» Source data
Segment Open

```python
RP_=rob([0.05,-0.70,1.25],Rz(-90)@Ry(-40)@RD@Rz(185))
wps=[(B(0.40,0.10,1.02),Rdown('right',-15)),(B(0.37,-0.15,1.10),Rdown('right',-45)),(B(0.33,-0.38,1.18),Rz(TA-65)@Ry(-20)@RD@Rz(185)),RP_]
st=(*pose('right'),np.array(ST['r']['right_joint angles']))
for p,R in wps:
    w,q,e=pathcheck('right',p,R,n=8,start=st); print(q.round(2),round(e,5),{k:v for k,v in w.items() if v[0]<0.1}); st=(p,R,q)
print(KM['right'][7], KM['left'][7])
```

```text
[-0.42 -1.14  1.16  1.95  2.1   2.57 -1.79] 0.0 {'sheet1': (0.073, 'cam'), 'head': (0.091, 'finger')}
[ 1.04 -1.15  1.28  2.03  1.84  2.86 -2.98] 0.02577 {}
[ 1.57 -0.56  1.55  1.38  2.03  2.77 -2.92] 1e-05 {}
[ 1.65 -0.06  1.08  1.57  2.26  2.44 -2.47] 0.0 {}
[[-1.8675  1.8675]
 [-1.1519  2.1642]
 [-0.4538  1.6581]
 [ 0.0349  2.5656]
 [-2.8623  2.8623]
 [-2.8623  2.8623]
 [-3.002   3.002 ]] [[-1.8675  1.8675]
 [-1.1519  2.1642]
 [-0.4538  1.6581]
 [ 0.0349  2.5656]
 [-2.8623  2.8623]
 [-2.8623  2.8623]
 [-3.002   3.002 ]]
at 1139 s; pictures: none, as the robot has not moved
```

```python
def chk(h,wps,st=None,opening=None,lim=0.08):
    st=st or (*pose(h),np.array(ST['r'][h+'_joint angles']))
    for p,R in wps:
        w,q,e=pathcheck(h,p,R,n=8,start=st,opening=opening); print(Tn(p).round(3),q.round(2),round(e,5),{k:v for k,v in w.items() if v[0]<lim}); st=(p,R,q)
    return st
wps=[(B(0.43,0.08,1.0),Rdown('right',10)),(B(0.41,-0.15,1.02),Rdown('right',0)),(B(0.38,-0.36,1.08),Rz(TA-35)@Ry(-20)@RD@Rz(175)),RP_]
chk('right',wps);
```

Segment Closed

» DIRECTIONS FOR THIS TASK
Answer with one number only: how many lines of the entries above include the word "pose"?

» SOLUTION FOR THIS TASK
2